Heart damage is a 'mechanical' process that is affected by known biochemical processes. The quote given on the dis-relationship to mouse models for pathology is therefore not germane for cardiac research.

[chrismb]

This also means the microorganisms that evade the immune system in humans won't in mice, so the diseases may look alike, but are completely different, on the level of antiviral software differences.

That may well be true, in pathogenic research.

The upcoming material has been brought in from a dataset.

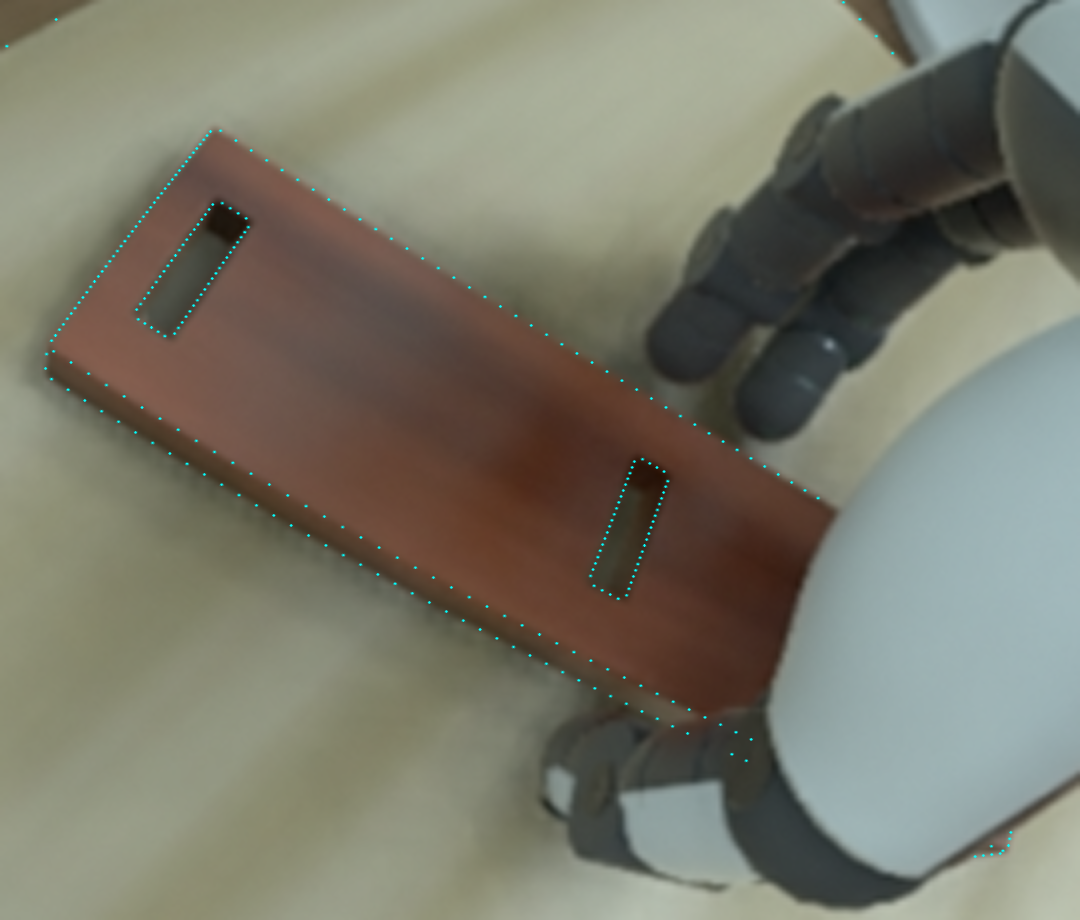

Heart damage is a 'mechanical' process that is affected by known biochemical processes. The quote given on the dis-relationship to mouse models for pathology is therefore not germane for cardiac research.

[mvanwink5]

It goes deeper than that and involves stem cells needed for repair and maintenance, which are. intertwined with the immune system. It doesn't matter anyway, research is a funded business and protocols are tied to the FDA and what is required for approval, and those guys are, well, those guys.

[MSimon]

The study confirms what heart surgeon Dr. David Allen says in this video: http://youtu.be/Kvwz9WyI3OM

And yes the whole plant with its variations of cannabinoids may not be the best way to go. Or it may be. That can be offset with analysis: http://classicalvalues.com/2013/02/cbd- ... -analysis/

The problem we have is that the Federal Government will only fund research that sets out to prove that cannabis is bad. Which is why for now we have to rely mostly on anecdote and mice and other countries.

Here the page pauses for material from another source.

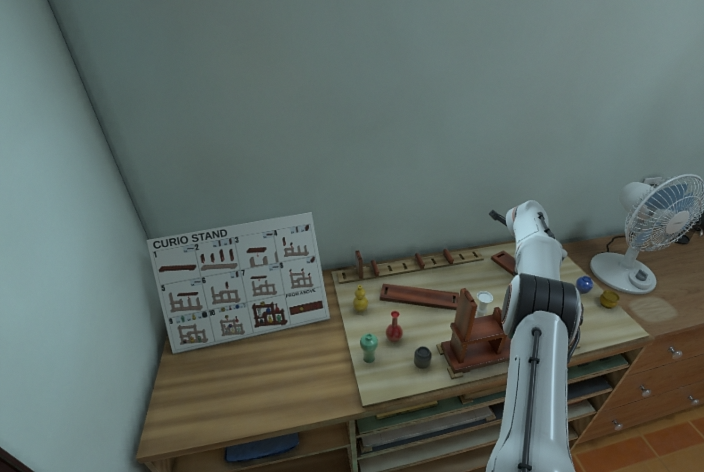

Look at what a researcher notorious for his anti-cannabis attitude has to say:

The new findings "were against our expectations," said Donald Tashkin of the University of California at Los Angeles, a pulmonologist who has studied marijuana for 30 years.

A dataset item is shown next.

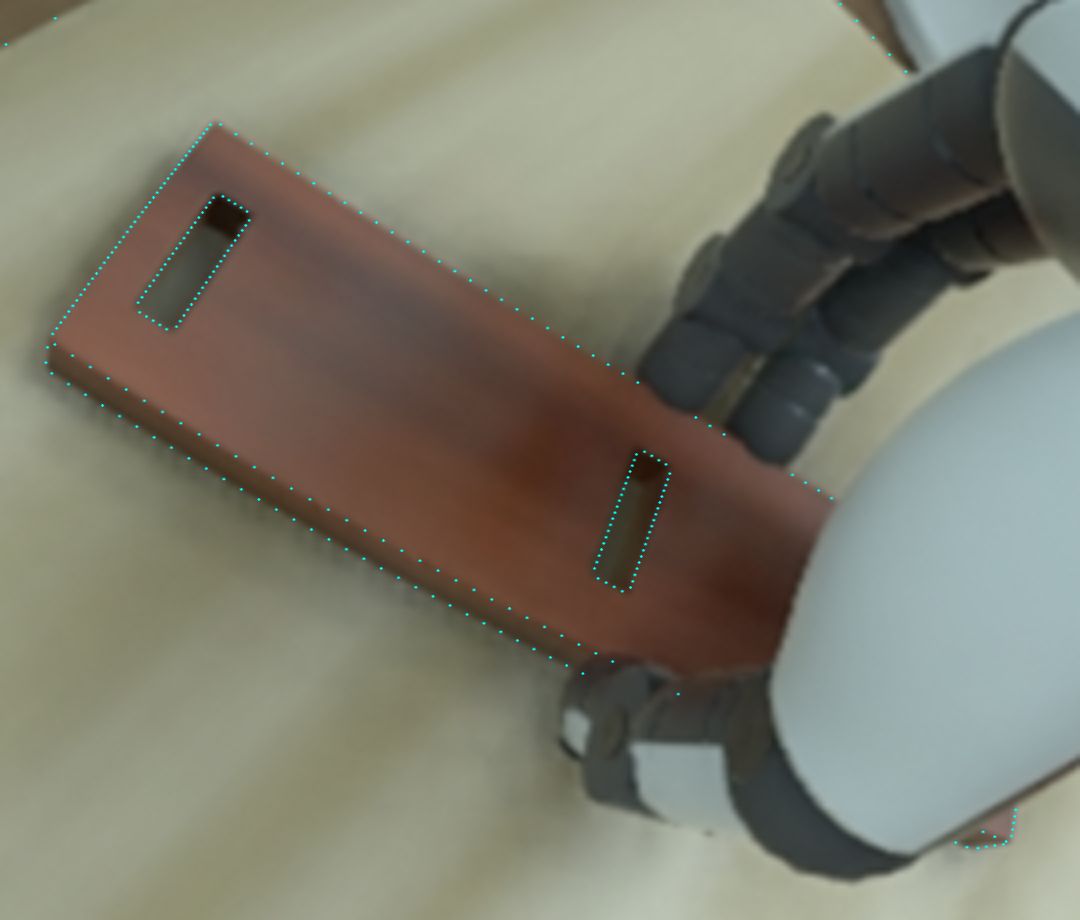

"We hypothesized that there would be a positive association between marijuana use and lung cancer, and that the association would be more positive with heavier use," he said. "What we found instead was no association at all, and even a suggestion of some protective effect."
http://www.washingtonpost.com/wp-dyn/co ... 01729.html

There was a study on cannabis and cancer in '74 (mice again) that the government did its best to cover up. Subsequently outlaw pharmacists have been touting cannabis as a cancer cure in humans and getting results in uncontrolled studies. Why no controlled studies? Well it would definitely have an adverse effect on prohibition funding.

http://patients4medicalmarijuana.wordpr ... ince-1974/

But there other studies: http://www.nih.gov/ - search - endocannabinoid - along with your specific area of interest - endocannabinoid heart - in this case. For the - endocannabinoid heart - search there are about 27,500 results.

The people promoting prohibition will have a LOT to answer for as this information gets more widely known. "A crime against humanity" is a very mild way of putting it.